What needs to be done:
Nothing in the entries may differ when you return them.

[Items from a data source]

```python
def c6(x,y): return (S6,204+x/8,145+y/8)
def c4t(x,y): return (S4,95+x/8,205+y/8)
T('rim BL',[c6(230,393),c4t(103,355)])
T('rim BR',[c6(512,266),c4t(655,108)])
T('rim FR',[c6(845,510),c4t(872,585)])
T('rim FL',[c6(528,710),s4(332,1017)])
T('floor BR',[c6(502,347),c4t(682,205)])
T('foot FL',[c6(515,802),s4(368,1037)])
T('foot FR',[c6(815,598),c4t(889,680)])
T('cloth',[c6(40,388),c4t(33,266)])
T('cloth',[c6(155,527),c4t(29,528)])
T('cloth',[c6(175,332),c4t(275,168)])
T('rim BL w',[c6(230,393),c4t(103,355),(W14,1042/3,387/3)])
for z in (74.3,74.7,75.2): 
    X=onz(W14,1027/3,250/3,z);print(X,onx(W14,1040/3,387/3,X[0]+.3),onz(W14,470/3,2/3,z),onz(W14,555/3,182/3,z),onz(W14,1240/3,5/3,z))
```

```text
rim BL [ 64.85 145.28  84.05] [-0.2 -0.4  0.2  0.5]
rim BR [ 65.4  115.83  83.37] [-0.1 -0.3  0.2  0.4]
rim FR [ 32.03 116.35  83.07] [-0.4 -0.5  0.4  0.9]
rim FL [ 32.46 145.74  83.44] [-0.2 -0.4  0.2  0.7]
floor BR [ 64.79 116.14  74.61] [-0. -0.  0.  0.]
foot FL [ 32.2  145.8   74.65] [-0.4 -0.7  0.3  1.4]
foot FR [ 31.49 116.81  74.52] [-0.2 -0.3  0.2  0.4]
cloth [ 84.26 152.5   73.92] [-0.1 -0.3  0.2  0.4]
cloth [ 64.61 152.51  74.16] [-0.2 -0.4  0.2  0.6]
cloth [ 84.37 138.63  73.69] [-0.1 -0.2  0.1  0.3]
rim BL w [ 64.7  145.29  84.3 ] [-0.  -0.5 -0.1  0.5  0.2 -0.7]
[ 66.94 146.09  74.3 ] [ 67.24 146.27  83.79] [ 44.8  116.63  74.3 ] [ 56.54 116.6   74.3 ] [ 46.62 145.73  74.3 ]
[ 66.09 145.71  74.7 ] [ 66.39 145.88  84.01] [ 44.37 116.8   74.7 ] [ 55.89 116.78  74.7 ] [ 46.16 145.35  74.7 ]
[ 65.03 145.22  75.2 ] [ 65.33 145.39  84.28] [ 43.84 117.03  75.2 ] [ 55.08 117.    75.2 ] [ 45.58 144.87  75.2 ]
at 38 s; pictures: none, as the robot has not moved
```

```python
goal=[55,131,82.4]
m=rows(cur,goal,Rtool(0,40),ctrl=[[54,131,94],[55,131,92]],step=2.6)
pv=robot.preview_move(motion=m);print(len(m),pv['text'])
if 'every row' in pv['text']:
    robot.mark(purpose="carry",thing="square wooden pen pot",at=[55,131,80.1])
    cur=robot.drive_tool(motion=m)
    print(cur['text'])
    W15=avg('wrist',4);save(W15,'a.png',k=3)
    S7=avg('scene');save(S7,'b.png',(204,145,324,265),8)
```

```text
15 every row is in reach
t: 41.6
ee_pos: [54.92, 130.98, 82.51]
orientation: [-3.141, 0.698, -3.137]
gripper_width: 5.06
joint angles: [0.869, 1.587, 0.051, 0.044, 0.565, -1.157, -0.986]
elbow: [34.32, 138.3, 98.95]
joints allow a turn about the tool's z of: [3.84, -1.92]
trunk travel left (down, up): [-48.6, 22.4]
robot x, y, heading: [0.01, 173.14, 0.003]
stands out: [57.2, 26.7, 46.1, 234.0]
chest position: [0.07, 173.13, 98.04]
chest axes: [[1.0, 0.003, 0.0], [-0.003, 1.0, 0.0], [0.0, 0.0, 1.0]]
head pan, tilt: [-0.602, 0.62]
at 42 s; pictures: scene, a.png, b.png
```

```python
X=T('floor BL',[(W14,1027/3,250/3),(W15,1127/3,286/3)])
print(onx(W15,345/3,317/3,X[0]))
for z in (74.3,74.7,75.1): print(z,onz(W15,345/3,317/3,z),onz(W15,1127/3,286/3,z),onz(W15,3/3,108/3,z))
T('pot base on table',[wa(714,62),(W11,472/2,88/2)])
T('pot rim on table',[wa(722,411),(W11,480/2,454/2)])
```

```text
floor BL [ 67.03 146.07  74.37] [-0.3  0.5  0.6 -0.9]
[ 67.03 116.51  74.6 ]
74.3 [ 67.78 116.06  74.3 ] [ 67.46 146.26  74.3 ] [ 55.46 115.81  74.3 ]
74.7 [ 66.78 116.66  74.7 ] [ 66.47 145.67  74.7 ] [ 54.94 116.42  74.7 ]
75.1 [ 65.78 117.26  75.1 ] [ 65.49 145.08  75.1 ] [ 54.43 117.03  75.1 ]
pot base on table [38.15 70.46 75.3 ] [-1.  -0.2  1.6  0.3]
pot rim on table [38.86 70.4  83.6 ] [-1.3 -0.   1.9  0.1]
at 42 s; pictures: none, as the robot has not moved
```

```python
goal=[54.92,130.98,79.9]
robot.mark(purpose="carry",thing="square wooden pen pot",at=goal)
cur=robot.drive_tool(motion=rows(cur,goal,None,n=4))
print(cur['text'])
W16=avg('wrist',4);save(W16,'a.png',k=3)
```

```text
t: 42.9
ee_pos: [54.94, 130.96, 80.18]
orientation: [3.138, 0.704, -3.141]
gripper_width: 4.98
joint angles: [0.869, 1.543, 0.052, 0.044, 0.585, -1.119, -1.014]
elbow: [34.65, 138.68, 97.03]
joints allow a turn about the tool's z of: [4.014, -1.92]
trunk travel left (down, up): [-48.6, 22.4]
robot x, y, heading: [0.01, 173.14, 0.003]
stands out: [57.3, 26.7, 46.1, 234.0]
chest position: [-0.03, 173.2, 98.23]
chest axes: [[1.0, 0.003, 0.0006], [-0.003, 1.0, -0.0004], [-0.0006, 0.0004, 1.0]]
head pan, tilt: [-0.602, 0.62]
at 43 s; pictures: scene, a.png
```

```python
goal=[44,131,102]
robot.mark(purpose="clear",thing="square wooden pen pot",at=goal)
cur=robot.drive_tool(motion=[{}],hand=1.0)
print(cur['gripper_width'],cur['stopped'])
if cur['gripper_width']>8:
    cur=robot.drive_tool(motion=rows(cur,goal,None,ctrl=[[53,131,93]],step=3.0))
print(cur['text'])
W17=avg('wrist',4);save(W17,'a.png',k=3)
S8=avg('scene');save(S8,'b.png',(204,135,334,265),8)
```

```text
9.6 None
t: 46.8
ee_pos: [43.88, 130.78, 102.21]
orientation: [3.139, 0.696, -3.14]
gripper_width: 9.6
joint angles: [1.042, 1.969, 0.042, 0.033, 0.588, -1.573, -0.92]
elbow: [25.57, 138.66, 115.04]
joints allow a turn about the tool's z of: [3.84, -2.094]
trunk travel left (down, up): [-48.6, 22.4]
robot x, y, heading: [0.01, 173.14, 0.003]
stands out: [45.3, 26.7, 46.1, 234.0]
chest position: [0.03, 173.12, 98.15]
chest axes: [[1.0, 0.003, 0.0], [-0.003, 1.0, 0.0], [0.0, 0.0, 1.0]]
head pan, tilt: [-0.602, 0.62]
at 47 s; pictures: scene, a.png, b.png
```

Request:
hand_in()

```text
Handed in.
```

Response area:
```python
def c6(x,y): return (S6,204+x/8,145+y/8)
def c4t(x,y): return (S4,95+x/8,205+y/8)
T('rim BL',[c6(230,393),c4t(103,355)])
T('rim BR',[c6(512,266),c4t(655,108)])
T('rim FR',[c6(845,510),c4t(872,585)])
T('rim FL',[c6(528,710),s4(332,1017)])
T('floor BR',[c6(502,347),c4t(682,205)])
T('foot FL',[c6(515,802),s4(368,1037)])
T('foot FR',[c6(815,598),c4t(889,680)])
T('cloth',[c6(40,388),c4t(33,266)])
T('cloth',[c6(155,527),c4t(29,528)])
T('cloth',[c6(175,332),c4t(275,168)])
T('rim BL w',[c6(230,393),c4t(103,355),(W14,1042/3,387/3)])
for z in (74.3,74.7,75.2): 
    X=onz(W14,1027/3,250/3,z);print(X,onx(W14,1040/3,387/3,X[0]+.3),onz(W14,470/3,2/3,z),onz(W14,555/3,182/3,z),onz(W14,1240/3,5/3,z))
```

```text
rim BL [ 64.85 145.28  84.05] [-0.2 -0.4  0.2  0.5]
rim BR [ 65.4  115.83  83.37] [-0.1 -0.3  0.2  0.4]
rim FR [ 32.03 116.35  83.07] [-0.4 -0.5  0.4  0.9]
rim FL [ 32.46 145.74  83.44] [-0.2 -0.4  0.2  0.7]
floor BR [ 64.79 116.14  74.61] [-0. -0.  0.  0.]
foot FL [ 32.2  145.8   74.65] [-0.4 -0.7  0.3  1.4]
foot FR [ 31.49 116.81  74.52] [-0.2 -0.3  0.2  0.4]
cloth [ 84.26 152.5   73.92] [-0.1 -0.3  0.2  0.4]
cloth [ 64.61 152.51  74.16] [-0.2 -0.4  0.2  0.6]
cloth [ 84.37 138.63  73.69] [-0.1 -0.2  0.1  0.3]
rim BL w [ 64.7  145.29  84.3 ] [-0.  -0.5 -0.1  0.5  0.2 -0.7]
[ 66.94 146.09  74.3 ] [ 67.24 146.27  83.79] [ 44.8  116.63  74.3 ] [ 56.54 116.6   74.3 ] [ 46.62 145.73  74.3 ]
[ 66.09 145.71  74.7 ] [ 66.39 145.88  84.01] [ 44.37 116.8   74.7 ] [ 55.89 116.78  74.7 ] [ 46.16 145.35  74.7 ]
[ 65.03 145.22  75.2 ] [ 65.33 145.39  84.28] [ 43.84 117.03  75.2 ] [ 55.08 117.    75.2 ] [ 45.58 144.87  75.2 ]
at 38 s; pictures: none, as the robot has not moved
```

```python
goal=[55,131,82.4]
m=rows(cur,goal,Rtool(0,40),ctrl=[[54,131,94],[55,131,92]],step=2.6)
pv=robot.preview_move(motion=m);print(len(m),pv['text'])
if 'every row' in pv['text']:
    robot.mark(purpose="carry",thing="square wooden pen pot",at=[55,131,80.1])
    cur=robot.drive_tool(motion=m)
    print(cur['text'])
    W15=avg('wrist',4);save(W15,'a.png',k=3)
    S7=avg('scene');save(S7,'b.png',(204,145,324,265),8)
```

```text
15 every row is in reach
t: 41.6
ee_pos: [54.92, 130.98, 82.51]
orientation: [-3.141, 0.698, -3.137]
gripper_width: 5.06
joint angles: [0.869, 1.587, 0.051, 0.044, 0.565, -1.157, -0.986]
elbow: [34.32, 138.3, 98.95]
joints allow a turn about the tool's z of: [3.84, -1.92]
trunk travel left (down, up): [-48.6, 22.4]
robot x, y, heading: [0.01, 173.14, 0.003]
stands out: [57.2, 26.7, 46.1, 234.0]
chest position: [0.07, 173.13, 98.04]
chest axes: [[1.0, 0.003, 0.0], [-0.003, 1.0, 0.0], [0.0, 0.0, 1.0]]
head pan, tilt: [-0.602, 0.62]
at 42 s; pictures: scene, a.png, b.png
```

```python
X=T('floor BL',[(W14,1027/3,250/3),(W15,1127/3,286/3)])
print(onx(W15,345/3,317/3,X[0]))
for z in (74.3,74.7,75.1): print(z,onz(W15,345/3,317/3,z),onz(W15,1127/3,286/3,z),onz(W15,3/3,108/3,z))
T('pot base on table',[wa(714,62),(W11,472/2,88/2)])
T('pot rim on table',[wa(722,411),(W11,480/2,454/2)])
```

```text
floor BL [ 67.03 146.07  74.37] [-0.3  0.5  0.6 -0.9]
[ 67.03 116.51  74.6 ]
74.3 [ 67.78 116.06  74.3 ] [ 67.46 146.26  74.3 ] [ 55.46 115.81  74.3 ]
74.7 [ 66.78 116.66  74.7 ] [ 66.47 145.67  74.7 ] [ 54.94 116.42  74.7 ]
75.1 [ 65.78 117.26  75.1 ] [ 65.49 145.08  75.1 ] [ 54.43 117.03  75.1 ]
pot base on table [38.15 70.46 75.3 ] [-1.  -0.2  1.6  0.3]
pot rim on table [38.86 70.4  83.6 ] [-1.3 -0.   1.9  0.1]
at 42 s; pictures: none, as the robot has not moved
```

```python
goal=[54.92,130.98,79.9]
robot.mark(purpose="carry",thing="square wooden pen pot",at=goal)
cur=robot.drive_tool(motion=rows(cur,goal,None,n=4))
print(cur['text'])
W16=avg('wrist',4);save(W16,'a.png',k=3)
```

```text
t: 42.9
ee_pos: [54.94, 130.96, 80.18]
orientation: [3.138, 0.704, -3.141]
gripper_width: 4.98
joint angles: [0.869, 1.543, 0.052, 0.044, 0.585, -1.119, -1.014]
elbow: [34.65, 138.68, 97.03]
joints allow a turn about the tool's z of: [4.014, -1.92]
trunk travel left (down, up): [-48.6, 22.4]
robot x, y, heading: [0.01, 173.14, 0.003]
stands out: [57.3, 26.7, 46.1, 234.0]
chest position: [-0.03, 173.2, 98.23]
chest axes: [[1.0, 0.003, 0.0006], [-0.003, 1.0, -0.0004], [-0.0006, 0.0004, 1.0]]
head pan, tilt: [-0.602, 0.62]
at 43 s; pictures: scene, a.png
```

```python
goal=[44,131,102]
robot.mark(purpose="clear",thing="square wooden pen pot",at=goal)
cur=robot.drive_tool(motion=[{}],hand=1.0)
print(cur['gripper_width'],cur['stopped'])
if cur['gripper_width']>8:
    cur=robot.drive_tool(motion=rows(cur,goal,None,ctrl=[[53,131,93]],step=3.0))
print(cur['text'])
W17=avg('wrist',4);save(W17,'a.png',k=3)
S8=avg('scene');save(S8,'b.png',(204,135,334,265),8)
```

```text
9.6 None
t: 46.8
ee_pos: [43.88, 130.78, 102.21]
orientation: [3.139, 0.696, -3.14]
gripper_width: 9.6
joint angles: [1.042, 1.969, 0.042, 0.033, 0.588, -1.573, -0.92]
elbow: [25.57, 138.66, 115.04]
joints allow a turn about the tool's z of: [3.84, -2.094]
trunk travel left (down, up): [-48.6, 22.4]
robot x, y, heading: [0.01, 173.14, 0.003]
stands out: [45.3, 26.7, 46.1, 234.0]
chest position: [0.03, 173.12, 98.15]
chest axes: [[1.0, 0.003, 0.0], [-0.003, 1.0, 0.0], [0.0, 0.0, 1.0]]
head pan, tilt: [-0.602, 0.62]
at 47 s; pictures: scene, a.png, b.png
```

Request:
hand_in()

```text
Handed in.
```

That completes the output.